Hadžibegić – come racconta magistralmente Gigi Riva, caporedattore de L’Espresso, nel bellissimo libro L’ultimo rigore di Faruk (Sellerio) – era il capitano dell’ultima nazionale jugoslava. La partita contro l’Argentina di Maradona, nei quarti di finale del Mondiale italiano, portò all’eliminazione di una squadra “dotata di un enorme talento ma dilaniata da rinascenti odi etnici“. Il rigore è un simbolo, un’onta, ma rappresenta molto di più dell’evento in sé: “Leggenda popolare vuole – il passo è ancora tratto dal libro – che una eventuale vittoria nella competizione avrebbe contribuito al ritorno di un nazionalismo jugoslavista e scongiurato il crollo che si sarebbe prodotto qualche anno più tardi”

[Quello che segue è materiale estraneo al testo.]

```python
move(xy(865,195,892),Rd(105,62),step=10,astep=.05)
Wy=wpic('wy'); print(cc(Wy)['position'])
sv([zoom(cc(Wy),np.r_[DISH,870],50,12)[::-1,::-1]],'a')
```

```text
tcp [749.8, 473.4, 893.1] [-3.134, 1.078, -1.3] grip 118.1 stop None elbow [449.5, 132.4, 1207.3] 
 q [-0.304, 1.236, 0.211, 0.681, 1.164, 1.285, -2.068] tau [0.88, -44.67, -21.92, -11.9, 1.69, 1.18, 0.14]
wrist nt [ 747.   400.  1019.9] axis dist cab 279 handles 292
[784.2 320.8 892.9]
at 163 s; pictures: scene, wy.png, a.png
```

Così accadde per il romanzo popolare. Ecco perché un rigore non è solo un rigore, e la nostra storia è costellata di errori di campioni. “E più passa il tempo –  citando ancora Riva – più la benevolenza prevale sul rimprovero. L’eroe soccombente è comunque eroe. Ettore non è meno valoroso di Achille, nel suo lato fragile anche più simpatico”
Rigori della Nazionale Italiana: il ragazzo dell’oratorio e l’indio
Mondiali 1990: l’Argentina sembra la vittima sacrificale di un Mondiale che dobbiamo vincere noi. Perché si gioca a casa nostra, perché le notti magiche sono tinte di azzurro e su ogni balcone d’Italia c’è una bandiera. Quella di Napoli sembra una formalità , ma per la prima volta ci pareggiano e la paura ci porta fino ai calci di rigore. Fino al terzo i nervi reggono.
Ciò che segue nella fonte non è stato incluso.